Las recientes elecciones en los Estados Unidos que produjeron la reelección del presidente George W. Bush han dejado una cadena de conclusiones muy interesantes a los ojos del observador.
Probablemente Bush sea, en el mundo, el presidente más impopular que jamás haya sido elegido en los Estados Unidos. Nunca antes la opinión mundial estuvo tan de acuerdo en la creencia de que, para el mundo, era mejor que una determinada persona no fuera elegida por el pueblo norteamericano.
La prensa mundial gastó todo tipo de comentario burlón respecto del mandatario y los partidarios del presidente recibieron también una andanada de adjetivos socarrones o directamente insultos.
A su vez, las acciones del propio Bush han sido de por sí controvertidas y sujetas a un alto nivel de discusión. Sin embargo, fiel a un conjunto de creencias, quizás limitado pero al mismo tiempo muy firmes, el presidente siguió adelante y aplicó el remedio respecto del cual estaba convencido. Seguramente tuvo la sensación de que muchas de sus ideas y aproximaciones a los problemas eran antipáticas. Pero no se acobardó. Como estaba convencido de la rectitud última de sus fines, las llevó adelante igual, sin consultar ninguna encuesta. Éste es un comportamiento manifiestamente minoritario entre los políticos del mundo. En general, los políticos no tienen ninguna creencia propia salvo la del poder mismo. Por lo tanto sus acciones están íntimamente vinculadas a las compulsas de opinión. Ellos van detrás de lo que la gente dice opinar en las encuestas.
¿Por qué digo “lo que la gente ‘dice’ opinar” y no “lo que la gente opina”? Porque, efectivamente, las opiniones vertidas en encuestas son muy volátiles, influidas por humores temporales y esencialmente variables; ellas distan de ser un conjunto coordinado de creencias. Dejarse llevar y, más aún, tomar decisiones en base a un conjunto tan inconexo de ideas constituye un serio error para los hombres de Estado que, sin embargo, siguen, mayoritariamente este método en todo el mundo.
Bush ha sido distinto en esto. Incluso en los propios Estados Unidos uno puede amar a Bush u odiarlo sin encontrar probablemente nada en el medio. Pero tanto sus adoradores como sus enemigos saben lo que piensa. El plexo de sus ideas podrá ser lo que el mundo burlonamente llama “poco sofisticado”, pero es claro y lo trasmite con simpleza.

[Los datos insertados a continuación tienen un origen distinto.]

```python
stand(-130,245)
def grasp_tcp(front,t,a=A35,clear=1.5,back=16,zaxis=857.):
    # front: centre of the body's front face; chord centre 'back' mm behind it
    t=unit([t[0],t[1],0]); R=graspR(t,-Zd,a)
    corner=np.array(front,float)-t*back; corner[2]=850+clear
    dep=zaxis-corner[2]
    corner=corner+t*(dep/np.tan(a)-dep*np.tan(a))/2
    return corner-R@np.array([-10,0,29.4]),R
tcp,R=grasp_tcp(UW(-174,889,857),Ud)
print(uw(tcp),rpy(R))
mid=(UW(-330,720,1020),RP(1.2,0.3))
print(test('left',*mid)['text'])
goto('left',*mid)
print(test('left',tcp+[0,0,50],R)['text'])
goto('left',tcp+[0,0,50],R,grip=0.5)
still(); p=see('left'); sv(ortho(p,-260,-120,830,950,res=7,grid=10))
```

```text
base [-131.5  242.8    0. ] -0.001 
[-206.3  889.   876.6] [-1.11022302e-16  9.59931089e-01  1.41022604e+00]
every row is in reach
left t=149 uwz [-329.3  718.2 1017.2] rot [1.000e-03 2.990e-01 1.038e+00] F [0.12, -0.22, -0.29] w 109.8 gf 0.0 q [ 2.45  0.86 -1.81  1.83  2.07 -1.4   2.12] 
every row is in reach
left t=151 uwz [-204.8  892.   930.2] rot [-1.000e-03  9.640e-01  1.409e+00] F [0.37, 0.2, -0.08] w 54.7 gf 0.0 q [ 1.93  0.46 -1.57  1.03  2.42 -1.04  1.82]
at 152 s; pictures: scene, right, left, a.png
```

Una mayoría de votos entre poco más de 120 millones de votantes le dio a este hombre un respaldo aún mayor al con que había llegado por primera vez a la Casa Blanca y le entregó a su partido la victoria más clara en los últimos tiempos en la Cámara de Representantes, el Senado y el conjunto de gobernadores. ¿A qué se debe este misterio?, ¿por qué los norteamericanos resuelven determinadas situaciones de un modo diferente al que mayoritariamente es utilizado en el resto del mundo?, ¿por qué los norteamericanos le han dado el mayor caudal de votos de la historia a un hombre que hubiera resultado vencido en cualquier otro país?

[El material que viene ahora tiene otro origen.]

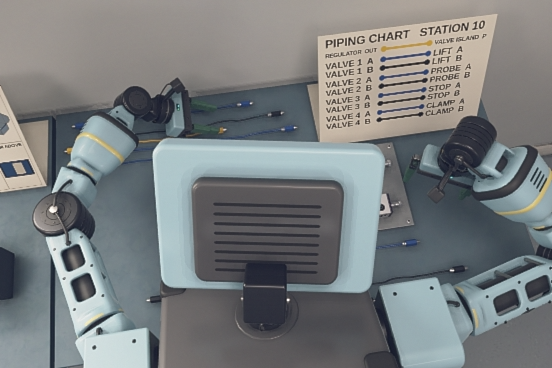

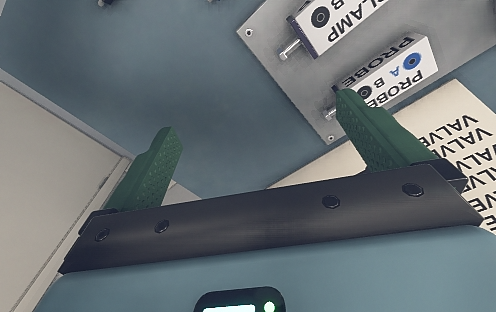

La primera respuesta es bastante obvia: porque los norteamericanos piensan o le dan importancia a un tipo diferente de cosas de aquellas a las que el resto del mundo considera importantes. Por ello los norteamericanos son, desde el punto de vista de los números, minoritarios en el mundo: apenas 300 millones de personas (en realidad un poco menos).
El resto de la población mundial tiene más denominadores comunes entre sí que aquellos que pueden unir a un norteamericano con un francés. Las tendencias de pensamiento de origen europeo continental han hecho posible el fenómeno de que muchos países aparentemente diferentes tengan, en el fondo, más coincidencias entre sí que las que cada uno de ellos tiene con los Estados Unidos. La posición social del individuo frente al Estado, la religión, los sexos y las relaciones entre ellos, el valor de la verdad y la implicancia social de la mentira, el sentido del éxito, la valoración de los logros y la apreciación popular de la demagogia reciben conceptos diferentes –cuando no directamente contrarios- en los Estados Unidos respecto del resto del mundo. Es más, en las recientes elecciones, todo aquel que pretendió sacar conclusiones anticipadas sobre el resultado, aplicándole al proceso una lógica no-norteamericana, se dio de bruces contra la áspera realidad.
La “rara avis” mundial son los Estados Unidos. De ello no hay dudas. La minoría mundial está representada por ellos.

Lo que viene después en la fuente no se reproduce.